Two of the nine soldiers present at the hotel on the night in question were found by The Sunday Times and have denied involvement in his death.
Nanyuki relies heavily on income from British soldiers based at Nyati Barracks and sex work is very common.
Girls can earn a week’s pay, around £30, for sleeping with a soldier, but others charge far less.
At the time, Agnes was trying to support her baby while living with her sister in a single room in the Majengo ghetto.
One soldier says he remembers around 60 other servicemen dancing with around 40 local sex workers the night he went missing.
Nanyuki relies heavily on income from British soldiers based at Nyati Barracks and sex work is very common
A friend waited for Agnes until 3 a.m. but eventually returned home after she failed to return.

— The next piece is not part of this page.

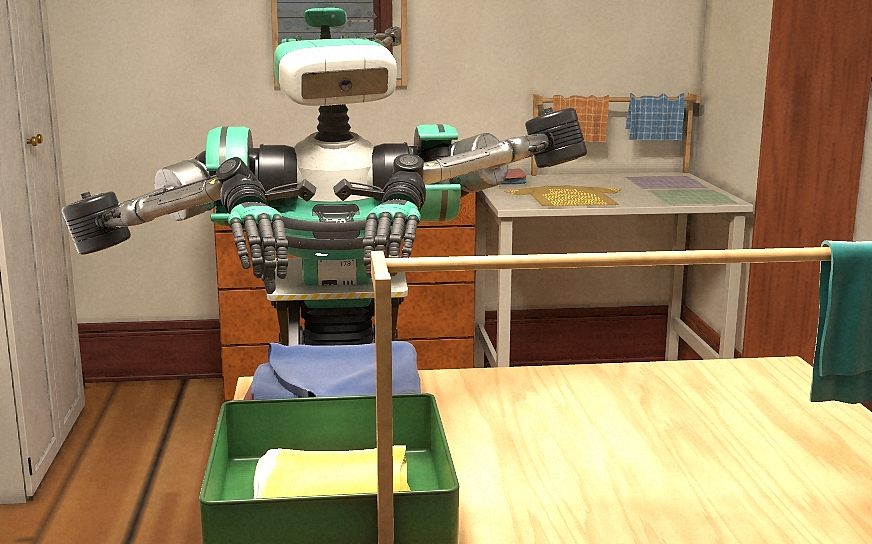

A hotel night watchman said he escorted Agnes and a soldier to her room and saw them enter, but they seemed to get along well and he was not worried about her safety.

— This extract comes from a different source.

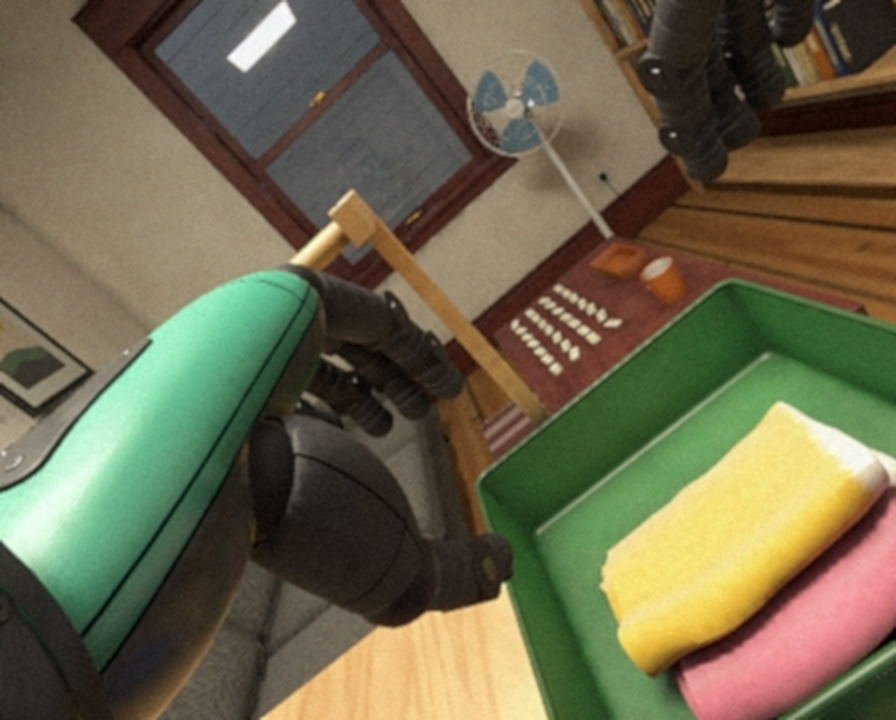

His disappearance remained a mystery until two months later, when the hotel’s general manager asked staff to investigate a smell in the building.
A maintenance worker opened a manhole and found the body of a woman, naked except for a bra and necklace, lying in filth in a septic tank.
An autopsy revealed that she had been stabbed in the abdomen and chest and there were signs that she had been beaten, but it could not be determined whether she had been sexually assaulted.
A night porter added he heard a ‘fierce fight’ in the hotel room used by the soldier and Agnes, and believed there was more than one soldier in the room at the time -the.
Hotel records identified nine soldiers who had checked in that day, paying between £13 and £20 each, and they all left the following day.
Two of the bedrooms were adjacent to the septic tank where the mother-of-one was found.
Nanyuki has a military base where, under an agreement with Kenya, the UK can send six infantry battalions a year for eight-week exercises. Pictured: Soldiers on exercise in Nanyuki
But forensics were hampered by the delay in finding her body and the room she was in had been repeatedly cleaned.
A new investigation has been launched and is said to be “concerned” about the original investigation.
It also raises difficult questions for Kenyan and British authorities, who recently struck a £10million-a-year deal allowing 3,000 British troops to continue training at Nanyuki.
The local economy relies heavily on British troops carrying out civil engineering projects and spending money on local businesses.
A MoD spokesperson said: ‘In 2012 the Special Investigation Branch carried out initial investigations in Kenya, including providing information on UK personnel to the Kenya Police.
“No other requests for assistance have been received.” Following the conclusion of a Kenyan investigation in 2019, we know that Kenyan authorities are investigating this incident.
“Jurisdiction for this investigation rests with the Kenyan police, and we are currently in discussions with the Kenyan authorities to determine what support is needed.
“As this is the subject of an ongoing investigation, it would be inappropriate to comment further.”